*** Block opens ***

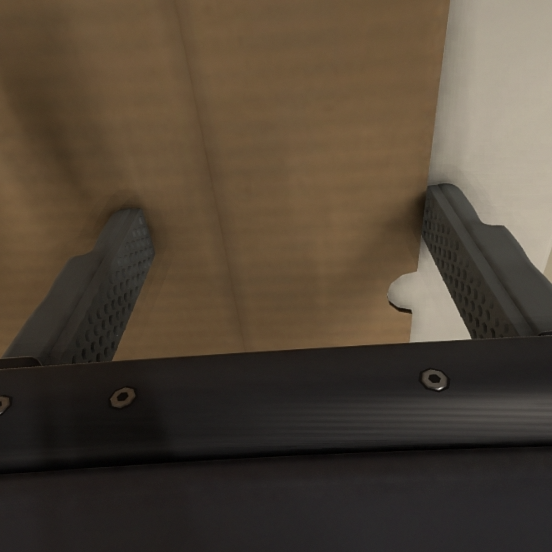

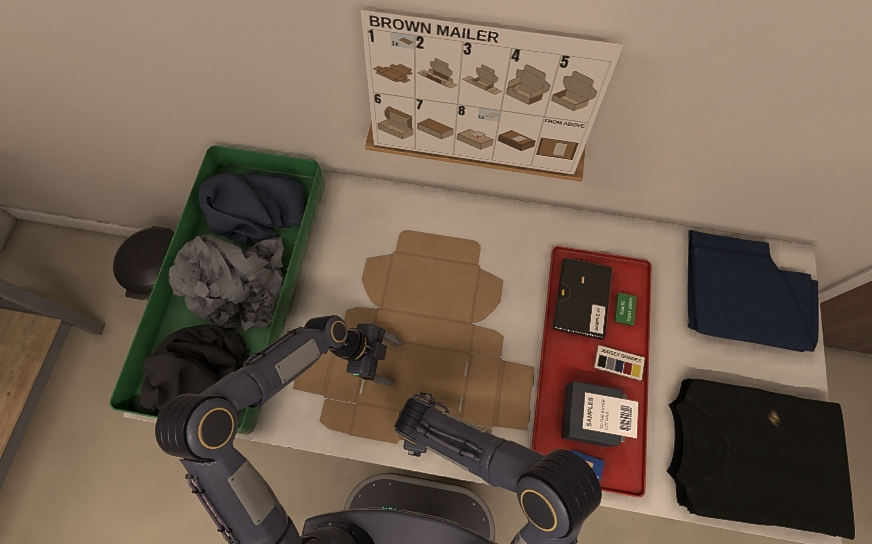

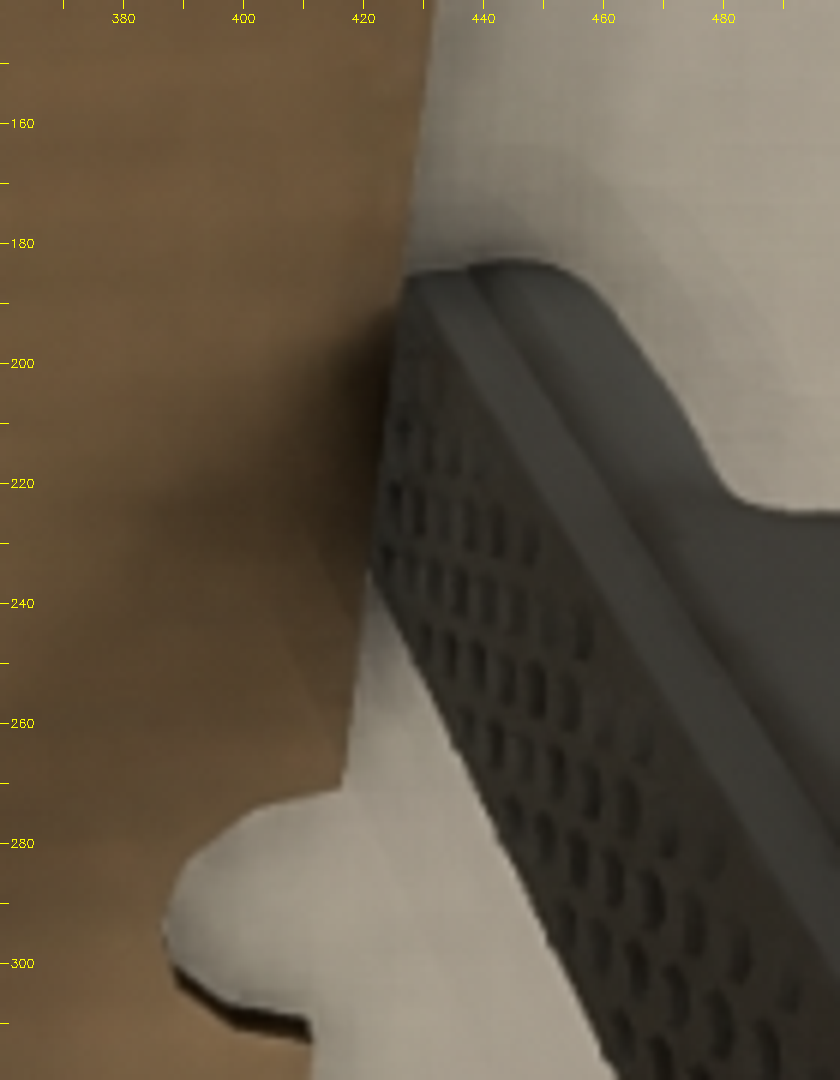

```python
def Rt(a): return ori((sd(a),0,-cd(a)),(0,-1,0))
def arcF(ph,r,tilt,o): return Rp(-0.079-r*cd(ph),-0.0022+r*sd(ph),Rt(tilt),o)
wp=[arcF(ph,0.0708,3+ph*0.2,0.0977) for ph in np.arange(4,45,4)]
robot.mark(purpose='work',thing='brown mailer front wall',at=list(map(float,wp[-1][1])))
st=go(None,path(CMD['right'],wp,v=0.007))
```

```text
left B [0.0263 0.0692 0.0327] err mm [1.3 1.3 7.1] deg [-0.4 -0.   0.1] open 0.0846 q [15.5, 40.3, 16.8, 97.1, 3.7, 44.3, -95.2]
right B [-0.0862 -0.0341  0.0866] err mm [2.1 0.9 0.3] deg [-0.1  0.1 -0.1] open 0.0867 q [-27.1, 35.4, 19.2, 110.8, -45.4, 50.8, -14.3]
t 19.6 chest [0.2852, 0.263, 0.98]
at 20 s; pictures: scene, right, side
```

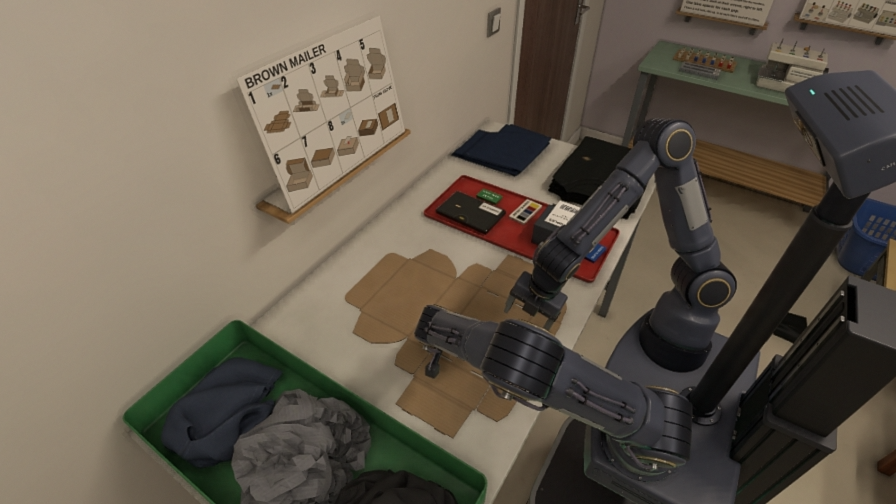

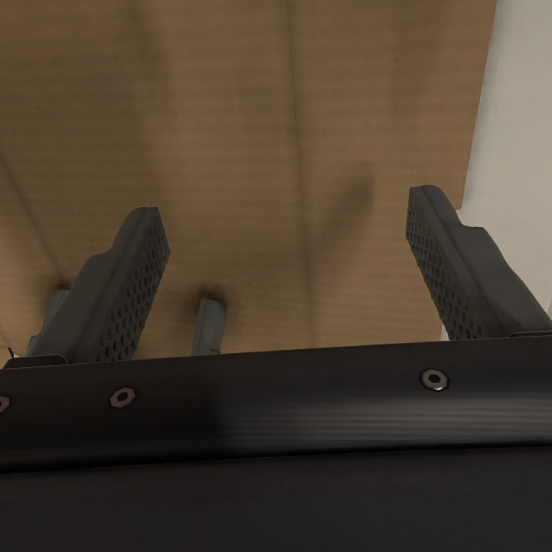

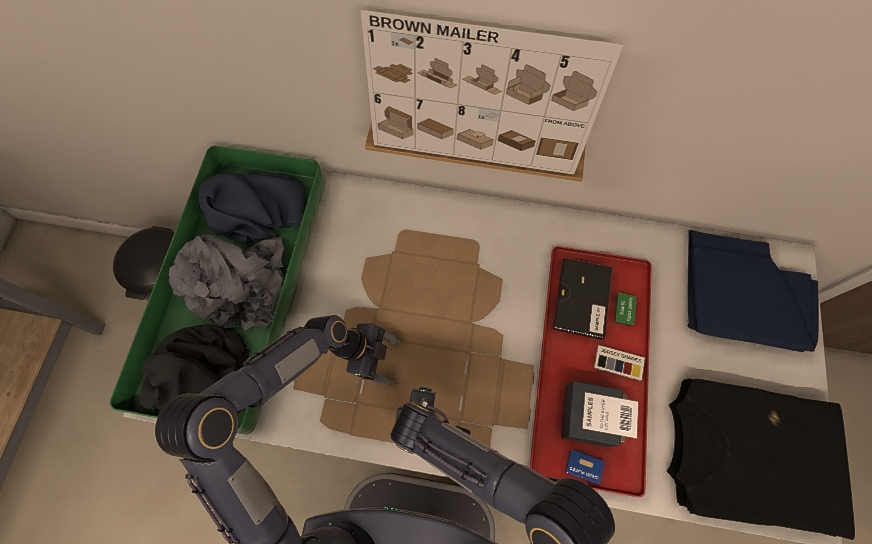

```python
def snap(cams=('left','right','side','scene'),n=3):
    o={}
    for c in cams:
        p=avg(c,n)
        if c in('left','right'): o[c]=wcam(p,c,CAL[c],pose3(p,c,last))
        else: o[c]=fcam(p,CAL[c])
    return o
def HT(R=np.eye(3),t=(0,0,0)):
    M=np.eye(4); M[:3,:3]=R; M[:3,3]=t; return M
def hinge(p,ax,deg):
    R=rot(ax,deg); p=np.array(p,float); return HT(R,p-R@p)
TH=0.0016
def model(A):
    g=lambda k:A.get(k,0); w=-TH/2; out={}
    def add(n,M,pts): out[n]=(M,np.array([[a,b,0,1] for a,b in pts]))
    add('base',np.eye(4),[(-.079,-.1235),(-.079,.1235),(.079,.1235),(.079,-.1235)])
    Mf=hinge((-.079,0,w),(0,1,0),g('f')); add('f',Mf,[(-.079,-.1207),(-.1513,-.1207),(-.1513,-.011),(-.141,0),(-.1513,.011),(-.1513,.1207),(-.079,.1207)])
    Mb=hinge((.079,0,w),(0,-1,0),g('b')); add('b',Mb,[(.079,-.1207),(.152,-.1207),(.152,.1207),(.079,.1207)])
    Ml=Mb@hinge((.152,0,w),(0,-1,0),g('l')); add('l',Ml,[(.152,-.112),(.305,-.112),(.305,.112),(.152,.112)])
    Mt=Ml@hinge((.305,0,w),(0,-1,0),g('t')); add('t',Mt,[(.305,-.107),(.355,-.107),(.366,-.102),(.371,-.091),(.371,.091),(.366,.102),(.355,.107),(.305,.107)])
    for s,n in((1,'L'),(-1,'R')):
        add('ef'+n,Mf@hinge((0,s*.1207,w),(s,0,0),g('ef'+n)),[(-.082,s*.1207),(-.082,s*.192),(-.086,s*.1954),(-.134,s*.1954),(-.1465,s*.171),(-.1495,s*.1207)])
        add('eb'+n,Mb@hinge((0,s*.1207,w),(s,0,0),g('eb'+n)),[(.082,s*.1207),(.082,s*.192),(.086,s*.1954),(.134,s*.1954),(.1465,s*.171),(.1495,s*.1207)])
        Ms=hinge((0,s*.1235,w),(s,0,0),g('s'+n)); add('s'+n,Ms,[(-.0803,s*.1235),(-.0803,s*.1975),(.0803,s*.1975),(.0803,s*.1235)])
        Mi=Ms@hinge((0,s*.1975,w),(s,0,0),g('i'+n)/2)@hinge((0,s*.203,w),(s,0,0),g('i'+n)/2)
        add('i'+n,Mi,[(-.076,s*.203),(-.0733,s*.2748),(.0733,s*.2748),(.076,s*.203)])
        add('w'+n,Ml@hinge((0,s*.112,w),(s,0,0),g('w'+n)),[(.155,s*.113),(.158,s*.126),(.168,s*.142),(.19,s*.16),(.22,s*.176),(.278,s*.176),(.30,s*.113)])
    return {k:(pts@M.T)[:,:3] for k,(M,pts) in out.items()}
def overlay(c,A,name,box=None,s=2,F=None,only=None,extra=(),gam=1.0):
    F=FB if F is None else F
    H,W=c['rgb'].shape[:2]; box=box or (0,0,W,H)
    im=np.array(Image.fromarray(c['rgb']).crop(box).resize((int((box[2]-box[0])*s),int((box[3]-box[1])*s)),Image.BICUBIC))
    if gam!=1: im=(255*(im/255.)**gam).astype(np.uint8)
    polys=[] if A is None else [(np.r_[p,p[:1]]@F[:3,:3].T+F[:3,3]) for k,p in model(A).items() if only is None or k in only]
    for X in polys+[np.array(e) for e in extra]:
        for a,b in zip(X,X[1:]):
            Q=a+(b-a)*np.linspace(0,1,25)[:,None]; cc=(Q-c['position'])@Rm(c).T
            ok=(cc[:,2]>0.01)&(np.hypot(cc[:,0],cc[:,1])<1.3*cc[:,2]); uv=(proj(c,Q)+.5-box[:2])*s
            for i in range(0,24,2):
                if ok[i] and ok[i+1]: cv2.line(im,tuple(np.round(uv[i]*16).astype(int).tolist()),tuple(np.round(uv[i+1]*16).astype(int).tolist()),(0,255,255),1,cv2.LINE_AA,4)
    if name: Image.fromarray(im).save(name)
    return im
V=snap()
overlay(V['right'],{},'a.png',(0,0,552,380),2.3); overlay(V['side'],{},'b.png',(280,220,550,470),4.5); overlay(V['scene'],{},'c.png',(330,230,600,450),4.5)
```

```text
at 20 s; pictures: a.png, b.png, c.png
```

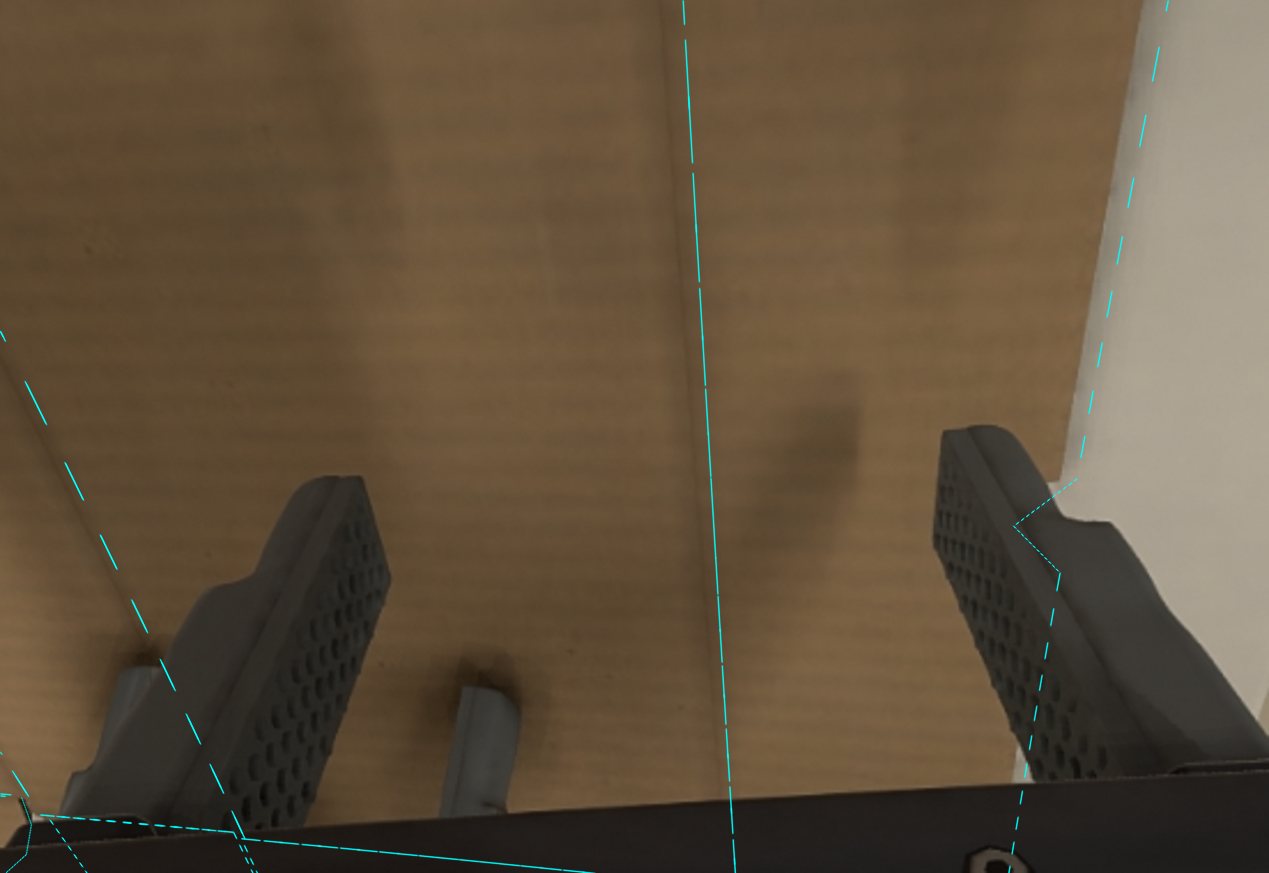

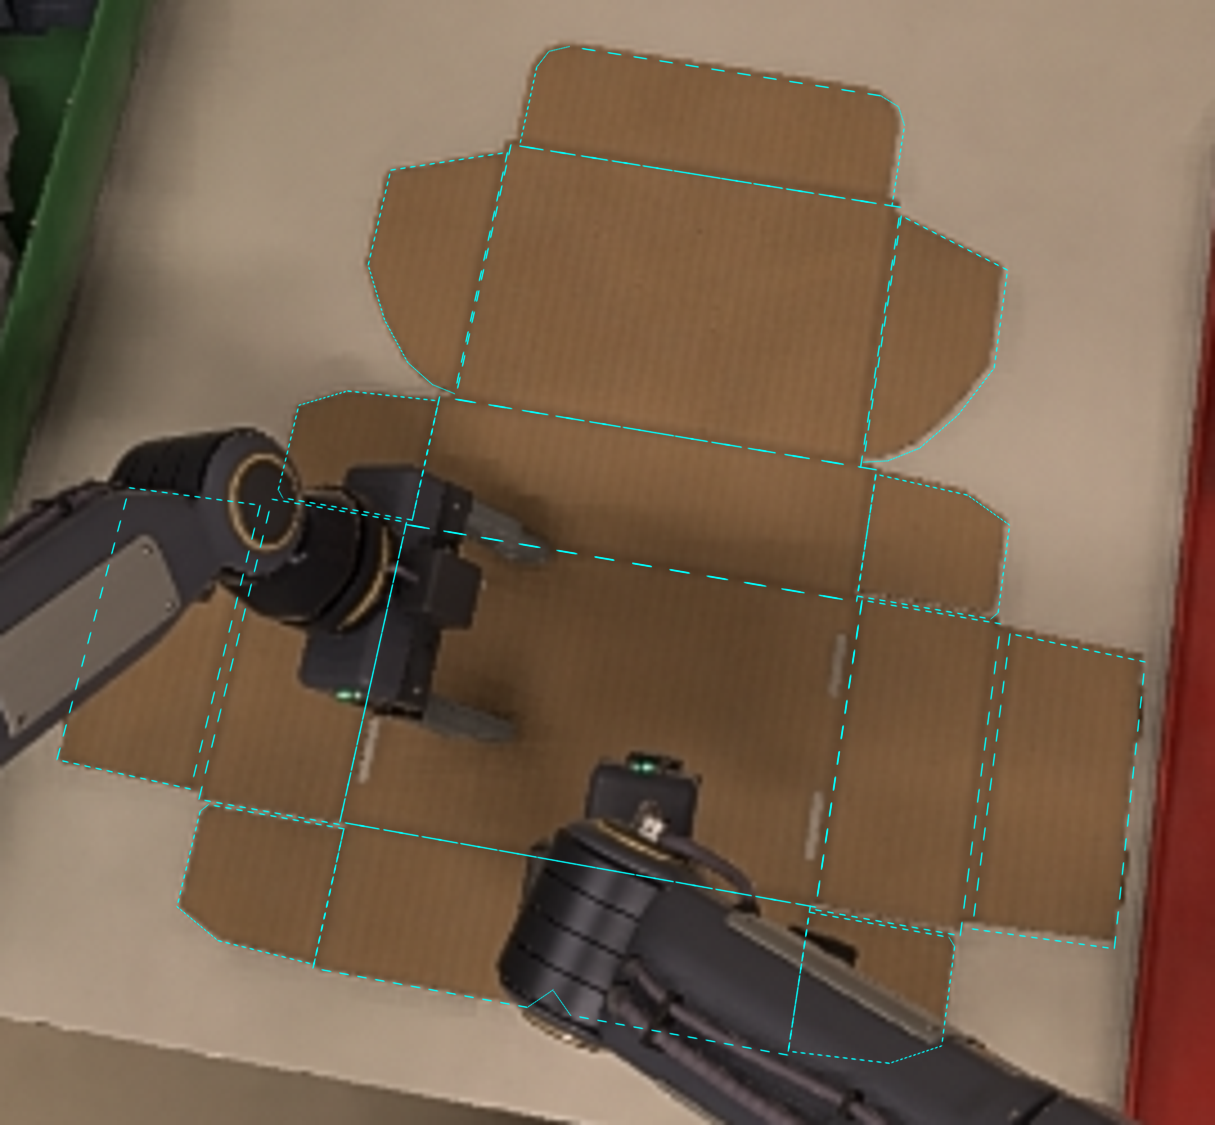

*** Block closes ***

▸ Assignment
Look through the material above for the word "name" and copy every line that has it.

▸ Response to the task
def overlay(c,A,name,box=None,s=2,F=None,only=None,extra=(),gam=1.0):
    if name: Image.fromarray(im).save(name)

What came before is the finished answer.